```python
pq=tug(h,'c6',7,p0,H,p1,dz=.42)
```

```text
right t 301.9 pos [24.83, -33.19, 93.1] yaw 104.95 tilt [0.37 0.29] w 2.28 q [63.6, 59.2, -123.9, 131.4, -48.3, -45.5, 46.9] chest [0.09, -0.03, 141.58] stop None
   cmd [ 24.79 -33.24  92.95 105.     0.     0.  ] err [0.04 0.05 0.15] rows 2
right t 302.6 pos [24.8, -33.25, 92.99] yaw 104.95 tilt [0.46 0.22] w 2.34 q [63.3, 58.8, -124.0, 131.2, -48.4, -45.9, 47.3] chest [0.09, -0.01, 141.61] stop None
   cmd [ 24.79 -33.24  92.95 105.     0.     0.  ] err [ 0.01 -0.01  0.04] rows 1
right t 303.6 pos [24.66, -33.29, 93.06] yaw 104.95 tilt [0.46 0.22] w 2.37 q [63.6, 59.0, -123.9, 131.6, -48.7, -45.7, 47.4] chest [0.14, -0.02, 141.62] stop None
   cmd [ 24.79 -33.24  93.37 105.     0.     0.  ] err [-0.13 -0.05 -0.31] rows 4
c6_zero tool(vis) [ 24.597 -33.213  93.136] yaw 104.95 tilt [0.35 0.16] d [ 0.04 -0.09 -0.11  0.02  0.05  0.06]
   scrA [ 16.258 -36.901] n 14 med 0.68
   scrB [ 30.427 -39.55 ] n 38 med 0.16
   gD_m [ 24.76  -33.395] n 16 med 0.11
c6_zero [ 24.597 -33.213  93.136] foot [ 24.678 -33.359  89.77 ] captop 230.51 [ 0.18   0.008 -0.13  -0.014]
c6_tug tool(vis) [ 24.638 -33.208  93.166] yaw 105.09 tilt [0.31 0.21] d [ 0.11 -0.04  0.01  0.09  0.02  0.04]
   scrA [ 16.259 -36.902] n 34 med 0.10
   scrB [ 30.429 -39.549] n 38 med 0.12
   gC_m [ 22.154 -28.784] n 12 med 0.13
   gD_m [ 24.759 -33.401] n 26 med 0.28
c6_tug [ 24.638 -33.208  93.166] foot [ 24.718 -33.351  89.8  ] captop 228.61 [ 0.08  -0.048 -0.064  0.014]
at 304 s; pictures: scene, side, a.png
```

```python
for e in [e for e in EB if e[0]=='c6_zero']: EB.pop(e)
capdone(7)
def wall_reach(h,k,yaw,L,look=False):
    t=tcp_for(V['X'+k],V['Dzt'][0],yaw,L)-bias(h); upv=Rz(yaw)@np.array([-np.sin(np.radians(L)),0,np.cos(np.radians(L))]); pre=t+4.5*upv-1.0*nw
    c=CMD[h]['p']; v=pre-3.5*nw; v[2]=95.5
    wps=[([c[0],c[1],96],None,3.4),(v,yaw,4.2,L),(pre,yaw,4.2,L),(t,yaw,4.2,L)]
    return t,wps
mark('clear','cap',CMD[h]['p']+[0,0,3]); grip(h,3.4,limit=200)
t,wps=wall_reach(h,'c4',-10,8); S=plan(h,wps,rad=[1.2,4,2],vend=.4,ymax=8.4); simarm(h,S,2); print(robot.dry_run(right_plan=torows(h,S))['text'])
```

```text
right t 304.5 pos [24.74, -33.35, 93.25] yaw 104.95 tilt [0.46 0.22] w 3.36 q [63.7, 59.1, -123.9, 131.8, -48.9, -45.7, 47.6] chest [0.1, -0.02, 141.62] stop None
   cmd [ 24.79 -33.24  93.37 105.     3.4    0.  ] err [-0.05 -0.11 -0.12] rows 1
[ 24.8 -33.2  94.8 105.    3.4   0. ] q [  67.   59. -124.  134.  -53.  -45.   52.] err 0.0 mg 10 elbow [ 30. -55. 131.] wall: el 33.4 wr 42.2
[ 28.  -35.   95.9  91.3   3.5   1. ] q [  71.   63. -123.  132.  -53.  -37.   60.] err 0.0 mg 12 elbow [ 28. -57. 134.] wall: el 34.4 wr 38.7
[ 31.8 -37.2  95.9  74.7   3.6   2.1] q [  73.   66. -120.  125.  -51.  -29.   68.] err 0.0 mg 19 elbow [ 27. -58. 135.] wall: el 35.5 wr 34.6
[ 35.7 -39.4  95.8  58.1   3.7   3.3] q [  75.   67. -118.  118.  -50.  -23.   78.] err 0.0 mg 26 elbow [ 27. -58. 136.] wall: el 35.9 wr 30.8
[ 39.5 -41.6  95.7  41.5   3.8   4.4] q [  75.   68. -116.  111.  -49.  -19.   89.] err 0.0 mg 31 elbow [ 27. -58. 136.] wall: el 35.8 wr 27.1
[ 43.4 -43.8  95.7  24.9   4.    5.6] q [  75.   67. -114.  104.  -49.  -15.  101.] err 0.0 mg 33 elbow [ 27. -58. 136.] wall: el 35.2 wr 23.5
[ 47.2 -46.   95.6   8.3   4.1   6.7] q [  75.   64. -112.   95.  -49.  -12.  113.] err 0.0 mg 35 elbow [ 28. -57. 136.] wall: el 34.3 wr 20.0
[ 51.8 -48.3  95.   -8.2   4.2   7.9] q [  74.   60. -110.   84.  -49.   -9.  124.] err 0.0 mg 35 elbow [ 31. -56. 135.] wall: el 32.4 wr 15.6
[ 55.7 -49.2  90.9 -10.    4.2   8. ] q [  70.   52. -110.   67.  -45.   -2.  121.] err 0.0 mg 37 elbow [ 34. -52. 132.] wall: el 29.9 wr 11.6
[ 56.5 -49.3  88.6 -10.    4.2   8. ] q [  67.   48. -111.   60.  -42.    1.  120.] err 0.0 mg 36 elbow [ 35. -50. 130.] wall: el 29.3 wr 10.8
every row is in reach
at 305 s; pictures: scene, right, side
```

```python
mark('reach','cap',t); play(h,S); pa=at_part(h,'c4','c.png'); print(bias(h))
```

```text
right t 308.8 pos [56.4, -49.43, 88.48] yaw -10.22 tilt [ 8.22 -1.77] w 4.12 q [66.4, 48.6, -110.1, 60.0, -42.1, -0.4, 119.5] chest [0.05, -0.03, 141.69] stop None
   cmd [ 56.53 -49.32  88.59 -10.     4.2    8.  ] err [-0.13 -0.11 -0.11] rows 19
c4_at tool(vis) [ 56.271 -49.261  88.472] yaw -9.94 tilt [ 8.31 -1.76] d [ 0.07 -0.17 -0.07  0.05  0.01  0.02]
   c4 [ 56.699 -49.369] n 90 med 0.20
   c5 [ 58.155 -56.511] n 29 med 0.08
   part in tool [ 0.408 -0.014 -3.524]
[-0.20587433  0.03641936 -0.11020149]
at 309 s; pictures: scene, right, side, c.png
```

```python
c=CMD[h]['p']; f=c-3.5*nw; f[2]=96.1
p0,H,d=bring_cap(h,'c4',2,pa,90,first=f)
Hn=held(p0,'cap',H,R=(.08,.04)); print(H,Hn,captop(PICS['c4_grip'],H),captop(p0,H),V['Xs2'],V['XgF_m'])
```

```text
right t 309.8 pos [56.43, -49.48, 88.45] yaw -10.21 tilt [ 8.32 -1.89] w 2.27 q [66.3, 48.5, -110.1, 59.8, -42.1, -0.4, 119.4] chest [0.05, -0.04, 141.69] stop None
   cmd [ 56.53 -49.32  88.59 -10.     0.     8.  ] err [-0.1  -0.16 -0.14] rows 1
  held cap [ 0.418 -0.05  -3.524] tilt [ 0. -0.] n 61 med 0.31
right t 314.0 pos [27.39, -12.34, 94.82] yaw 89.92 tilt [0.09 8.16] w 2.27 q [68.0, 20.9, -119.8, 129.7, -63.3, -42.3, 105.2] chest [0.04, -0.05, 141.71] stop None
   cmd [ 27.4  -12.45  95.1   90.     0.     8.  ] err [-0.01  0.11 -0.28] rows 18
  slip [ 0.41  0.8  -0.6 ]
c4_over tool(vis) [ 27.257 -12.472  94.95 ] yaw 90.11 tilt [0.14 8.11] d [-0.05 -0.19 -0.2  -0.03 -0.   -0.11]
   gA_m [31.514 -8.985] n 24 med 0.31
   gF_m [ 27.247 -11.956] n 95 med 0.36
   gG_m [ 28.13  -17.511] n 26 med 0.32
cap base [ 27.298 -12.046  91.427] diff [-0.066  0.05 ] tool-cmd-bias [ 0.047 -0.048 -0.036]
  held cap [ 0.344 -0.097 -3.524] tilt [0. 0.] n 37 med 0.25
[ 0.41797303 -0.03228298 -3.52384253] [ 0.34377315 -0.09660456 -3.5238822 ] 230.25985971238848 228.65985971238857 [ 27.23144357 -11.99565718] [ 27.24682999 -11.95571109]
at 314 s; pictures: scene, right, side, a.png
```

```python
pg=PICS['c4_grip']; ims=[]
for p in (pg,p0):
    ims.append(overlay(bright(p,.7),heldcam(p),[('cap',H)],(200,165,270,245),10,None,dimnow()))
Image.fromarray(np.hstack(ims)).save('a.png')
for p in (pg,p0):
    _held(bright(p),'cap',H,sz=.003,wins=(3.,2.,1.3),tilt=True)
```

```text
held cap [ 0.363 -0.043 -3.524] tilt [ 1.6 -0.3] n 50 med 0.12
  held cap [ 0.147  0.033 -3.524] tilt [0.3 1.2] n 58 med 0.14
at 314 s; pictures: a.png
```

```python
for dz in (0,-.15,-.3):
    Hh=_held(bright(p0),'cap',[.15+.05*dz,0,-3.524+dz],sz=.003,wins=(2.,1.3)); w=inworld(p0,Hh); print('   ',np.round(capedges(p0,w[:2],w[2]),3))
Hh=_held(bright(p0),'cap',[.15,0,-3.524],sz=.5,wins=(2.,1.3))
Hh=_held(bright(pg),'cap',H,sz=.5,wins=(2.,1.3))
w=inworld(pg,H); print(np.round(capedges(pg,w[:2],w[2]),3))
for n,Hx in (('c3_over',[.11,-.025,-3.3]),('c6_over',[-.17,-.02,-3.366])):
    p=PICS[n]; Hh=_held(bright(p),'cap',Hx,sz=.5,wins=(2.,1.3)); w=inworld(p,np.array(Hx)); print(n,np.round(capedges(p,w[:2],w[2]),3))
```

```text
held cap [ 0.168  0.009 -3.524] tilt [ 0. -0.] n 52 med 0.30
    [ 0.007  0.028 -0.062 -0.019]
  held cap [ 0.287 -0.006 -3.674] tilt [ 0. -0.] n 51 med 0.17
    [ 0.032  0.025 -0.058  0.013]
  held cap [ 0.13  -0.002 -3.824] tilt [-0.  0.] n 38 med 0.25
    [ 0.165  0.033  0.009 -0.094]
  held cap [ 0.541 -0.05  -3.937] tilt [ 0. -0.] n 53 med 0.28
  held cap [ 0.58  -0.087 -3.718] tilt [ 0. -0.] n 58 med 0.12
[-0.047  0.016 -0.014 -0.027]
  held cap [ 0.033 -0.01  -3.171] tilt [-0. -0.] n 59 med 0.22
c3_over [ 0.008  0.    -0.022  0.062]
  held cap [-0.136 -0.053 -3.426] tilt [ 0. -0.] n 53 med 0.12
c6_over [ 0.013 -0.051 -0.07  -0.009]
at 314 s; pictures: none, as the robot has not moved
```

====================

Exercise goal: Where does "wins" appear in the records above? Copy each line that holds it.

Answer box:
    _held(bright(p),'cap',H,sz=.003,wins=(3.,2.,1.3),tilt=True)
    Hh=_held(bright(p0),'cap',[.15+.05*dz,0,-3.524+dz],sz=.003,wins=(2.,1.3)); w=inworld(p0,Hh); print('   ',np.round(capedges(p0,w[:2],w[2]),3))
Hh=_held(bright(p0),'cap',[.15,0,-3.524],sz=.5,wins=(2.,1.3))
Hh=_held(bright(pg),'cap',H,sz=.5,wins=(2.,1.3))
    p=PICS[n]; Hh=_held(bright(p),'cap',Hx,sz=.5,wins=(2.,1.3)); w=inworld(p,np.array(Hx)); print(n,np.round(capedges(p,w[:2],w[2]),3))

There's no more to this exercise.